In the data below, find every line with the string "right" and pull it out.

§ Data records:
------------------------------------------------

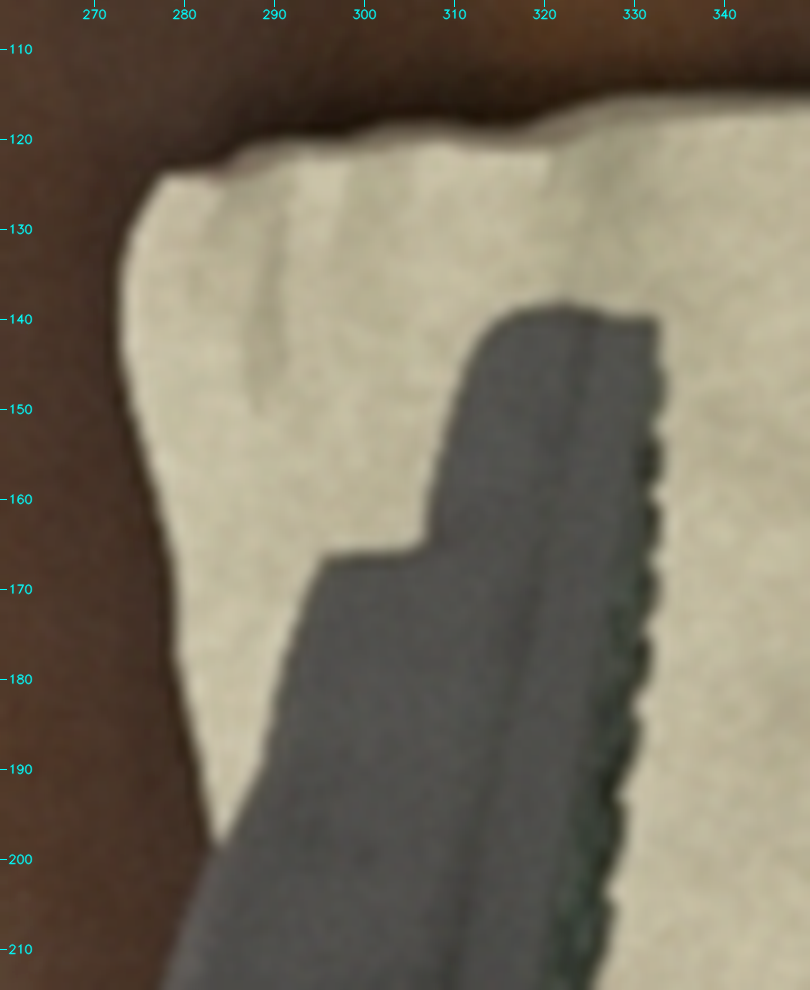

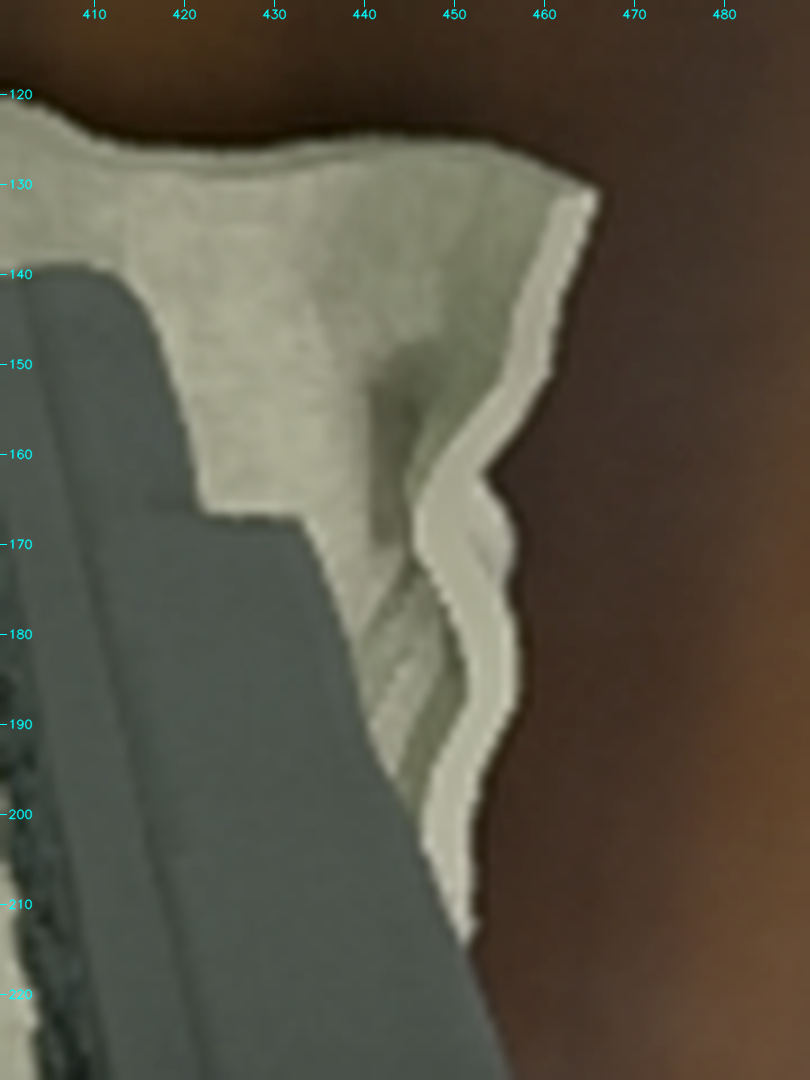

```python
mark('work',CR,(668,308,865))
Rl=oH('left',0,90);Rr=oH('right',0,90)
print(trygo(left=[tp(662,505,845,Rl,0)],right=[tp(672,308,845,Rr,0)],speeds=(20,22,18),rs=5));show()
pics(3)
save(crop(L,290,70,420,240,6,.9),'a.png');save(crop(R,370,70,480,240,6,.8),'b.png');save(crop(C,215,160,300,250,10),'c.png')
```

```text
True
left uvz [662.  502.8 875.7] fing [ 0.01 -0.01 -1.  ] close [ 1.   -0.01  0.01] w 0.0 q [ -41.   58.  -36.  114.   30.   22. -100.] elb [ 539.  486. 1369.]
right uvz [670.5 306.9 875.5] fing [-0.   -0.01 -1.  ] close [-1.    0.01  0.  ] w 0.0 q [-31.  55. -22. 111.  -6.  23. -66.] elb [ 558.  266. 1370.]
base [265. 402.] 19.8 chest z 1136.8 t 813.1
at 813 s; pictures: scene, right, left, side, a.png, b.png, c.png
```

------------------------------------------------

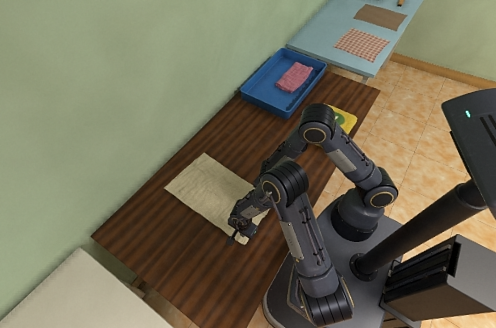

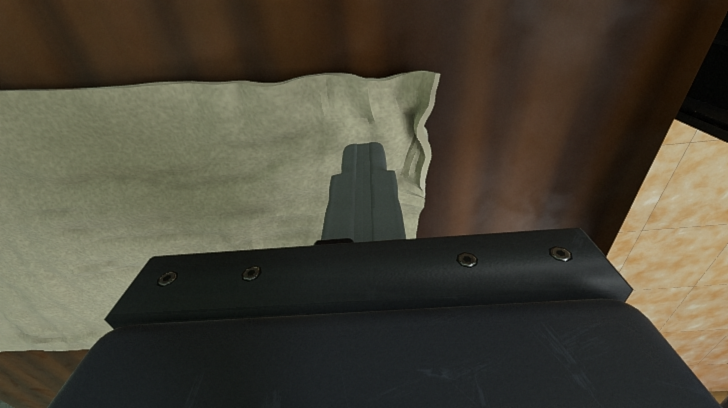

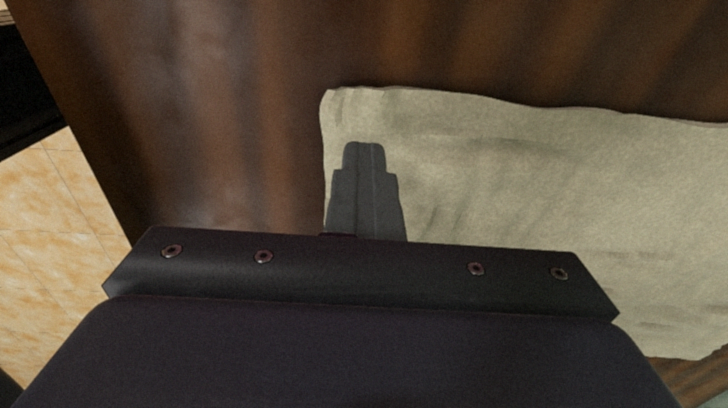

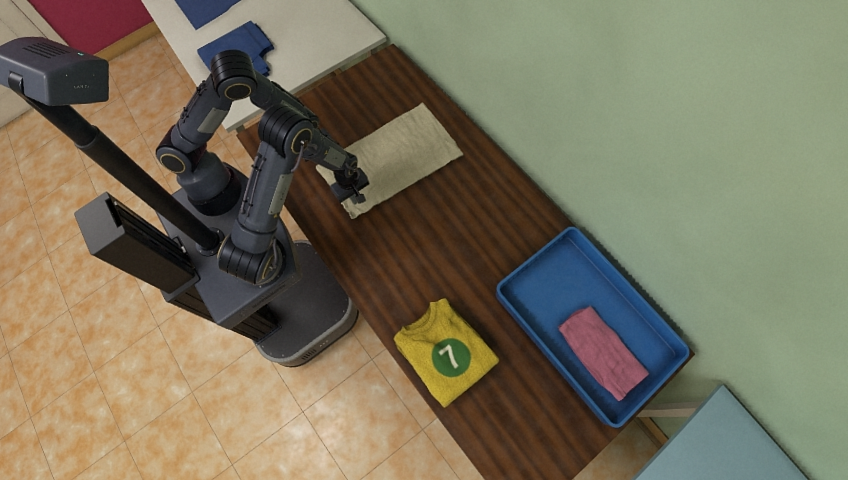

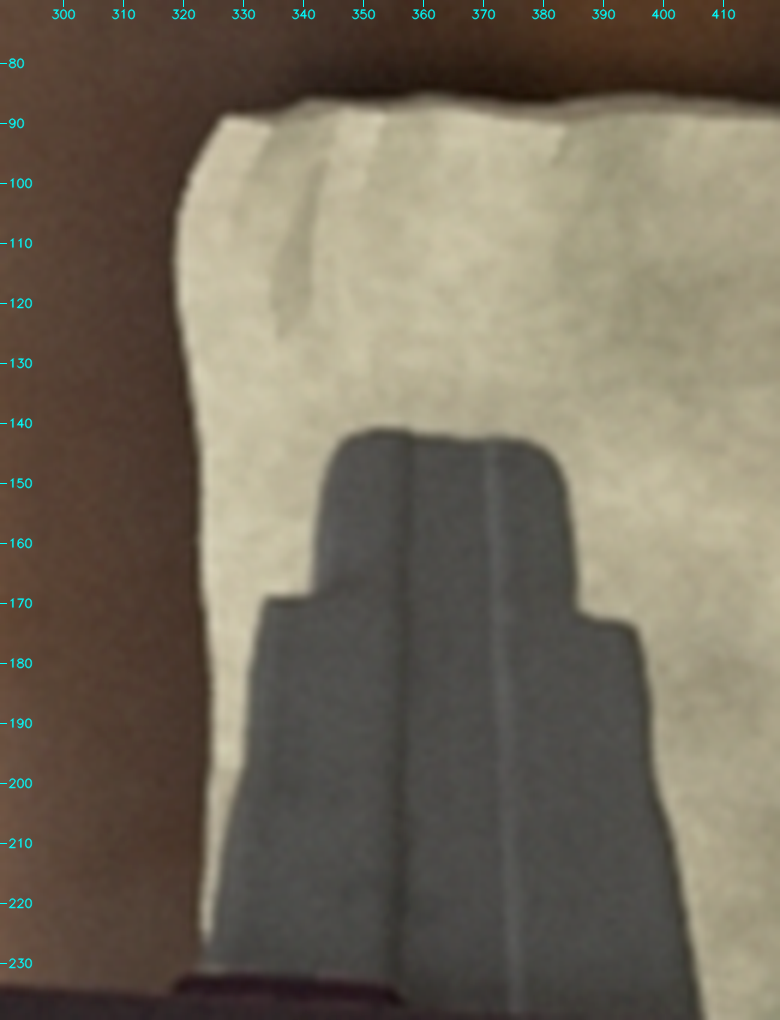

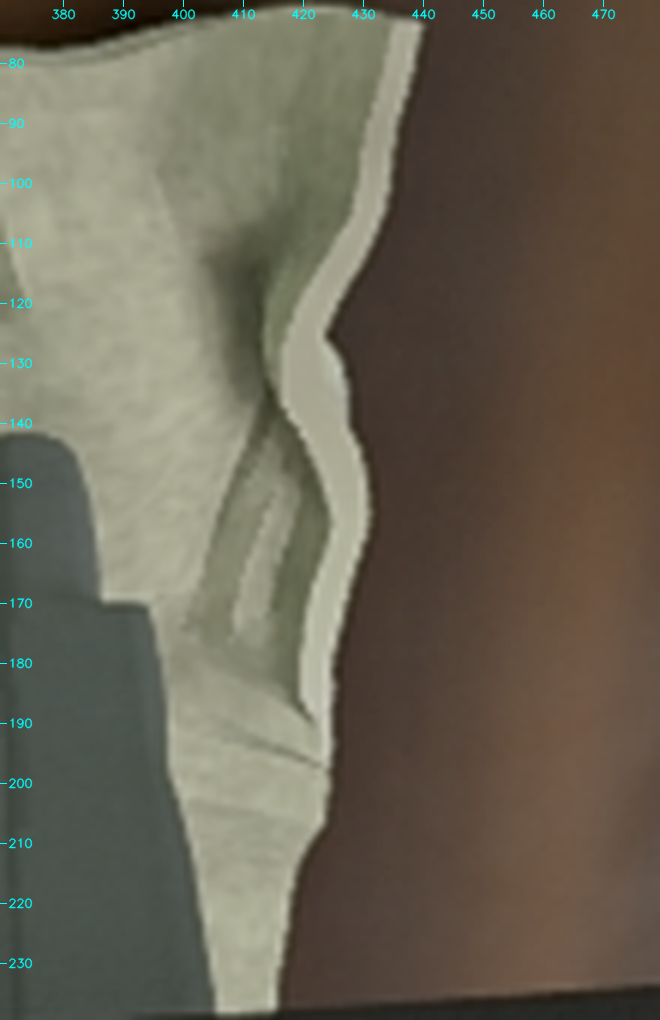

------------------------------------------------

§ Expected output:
Rl=oH('left',0,90);Rr=oH('right',0,90)
print(trygo(left=[tp(662,505,845,Rl,0)],right=[tp(672,308,845,Rr,0)],speeds=(20,22,18),rs=5));show()
right uvz [670.5 306.9 875.5] fing [-0.   -0.01 -1.  ] close [-1.    0.01  0.  ] w 0.0 q [-31.  55. -22. 111.  -6.  23. -66.] elb [ 558.  266. 1370.]
at 813 s; pictures: scene, right, left, side, a.png, b.png, c.png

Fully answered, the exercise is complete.